Nous sommes tous des Israéliens et des Palestiniens

Dimanche, 16 novembre 2008

dimanche 16 novembre 2008

La difficulté de trouver un accord de paix réside dans l’absence de leaders politiques capables de la négocier avec son propre peuple.

Chacun des mes voyages en Israël et Palestine me coûte énormément d’énergie en raison des attentes qu’ils suscitent.

Répondant à une invitation de la Fondation « Heinrich Böll » de Tel-Aviv pour débattre des « 60 ans d’Israël », j’en ai profité pour rencontrer un maximum de personnes et mieux cerner la situation dans la région.

A Hébron, 90 familles de colons israéliens, avec près de 300 enfants, sont « protégées » par 3000 soldats. C’est tout simplement de la folie ! Officiellement, l’armée israélienne occupe la Cisjordanie pour protéger les Israéliens. En réalité, cette armée n’est là que pour asseoir une colonisation par ailleurs rejetée par la communauté internationale.

La discussion de plus de deux heures avec le porte-parole des colons à Hébron a été complètement hallucinante.

Il faut savoir qu’Abraham est enterré à Hébron et que sa tombe représente un lieu de culte tant pour les Musulmans que pour les Chrétiens. Et c’est précisément en parlant avec ce porte-parole que j’ai pu réaliser en quoi l’argumentation des colons se fondait sur un rêve théologique-sioniste. Pourquoi la tombe d’Abraham devrait-elle plus appartenir à Israël qu’à Tel-Aviv, Haïfa ou Jérusalem ? Aucun argument rationnel ne permet d’exclure Hébron du rêve d’un « Grand-Israël ». C’est d’ailleurs pour cela que la majorité des Israéliens est incapable de faire la part des choses quand on aborde la question des colons immédiatement perçue sur un plan émotionnel.

Une base commune de négociations n’est possible que si les deux parties acceptent la frontière établie en 1967 et qu’elles enterrent leurs rêves d’un Grand-Israël ou d’une Grande-Palestine.

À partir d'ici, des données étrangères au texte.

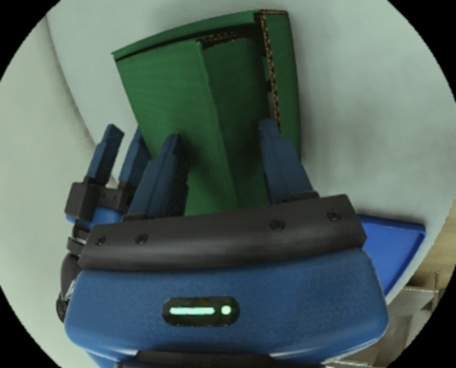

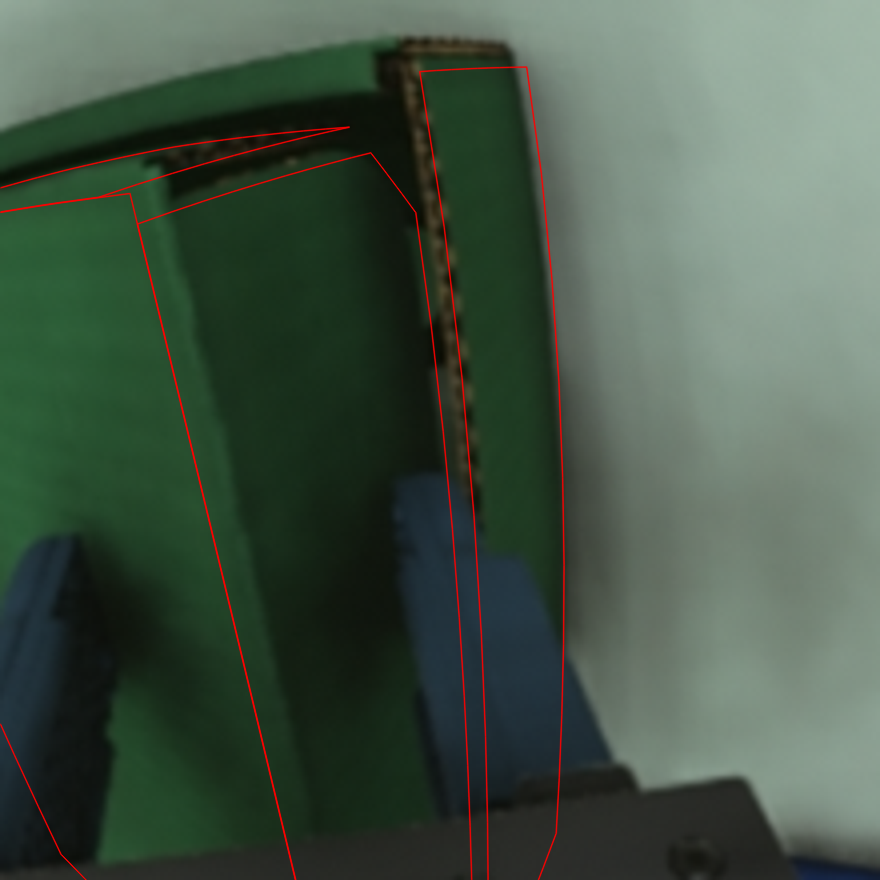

La difficulté de trouver un accord de paix réside dans l’absence de leaders politiques capables de la négocier avec son propre peuple. La seule personne en mesure de jouer un vrai rôle dans une telle négociation est emprisonnée en Israël. Le palestinien Marwan Barghouti est en effet l’unique personnalité capable de générer un « effet Mandela » en Palestine.

Quant à l’élite dirigeante israélienne, elle refuse d’affronter les questions essentielles. Atterrée par la peur de la remise en question, cette élite est allée jusqu’à prier toute la nuit pour que Mc Cain s’impose contre Obama.

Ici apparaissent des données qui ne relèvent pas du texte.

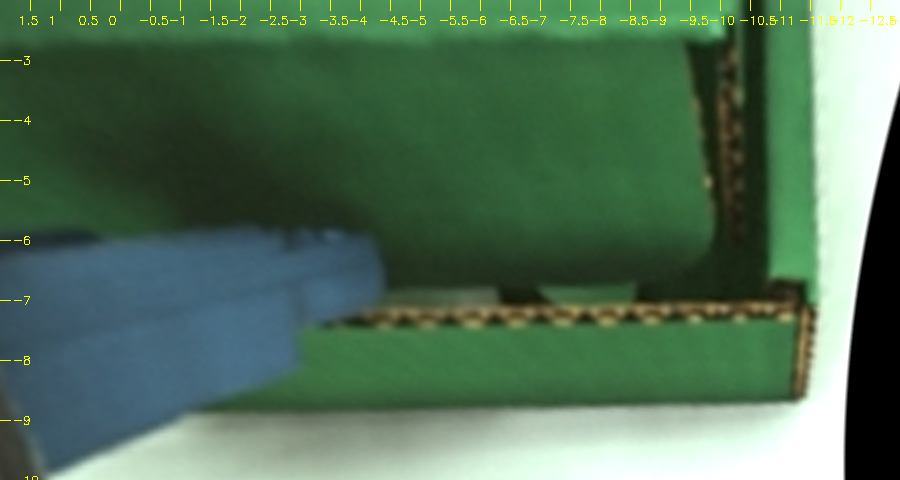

L’actuel premier ministre palestinien Salam Fayad tente de montrer que son peuple est capable de se gouverner et d’assurer sa propre sécurité. Il sait aussi qu’il faudra trouver un accord spécifique pour Gaza. Ni le Fatah ni le Hamas ne sont capables ou disposés à établir des forces de sécurité publiques indépendantes. Le compromis qu’ils proposent n’est autre que de charger les soldats et policiers de la ligue arabe de la sécurité pour la période transitoire.

Pour ma part, je trouve la proposition de l’ancien ambassadeur d’Israël en Allemagne, Avi Primor toute aussi intelligente. Pour lui, l’Union Européenne, l’OTAN et la ligue arabe devraient remplacer l’armée israélienne en Cisjordanie par des militaires internationaux responsables de la sécurité.

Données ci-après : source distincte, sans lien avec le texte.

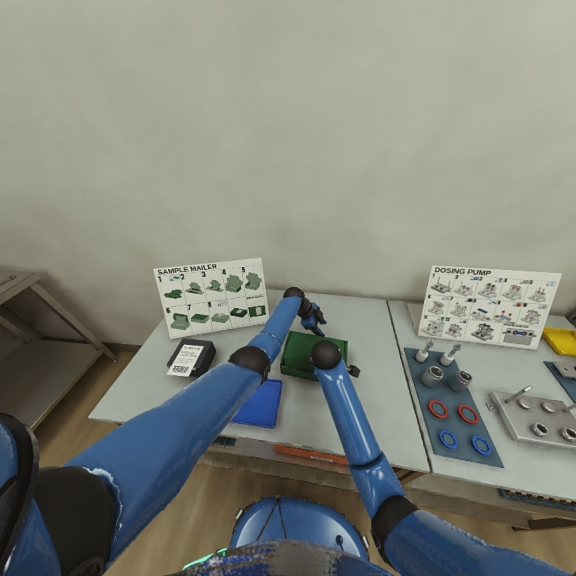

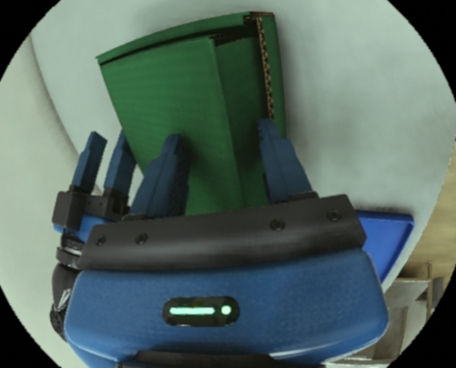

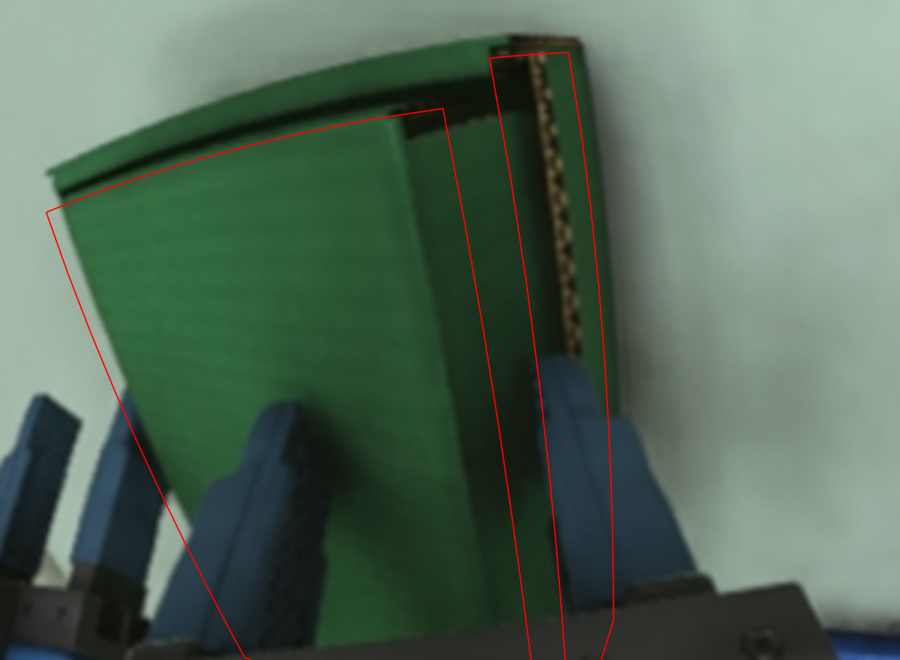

J’ai quitté Tel-Aviv après 3 jours, avec le sentiment que les Israéliens et Palestiniens étaient incapables de trouver un compromis solide. Les soi-disant négociations pour la paix n’aboutiront pas. Et le risque c’est que les Palestiniens et les Israéliens sombrent dans le désespoir et la haine. La nouvelle administration américaine, l’Union Européenne, la Russie et la ligue arabe doivent donc prendre leur responsabilité et proposer des solutions acceptables pour les deux parties concernées. La paix au Proche-Orient est trop importante pour l’abandonner à sa propre folie.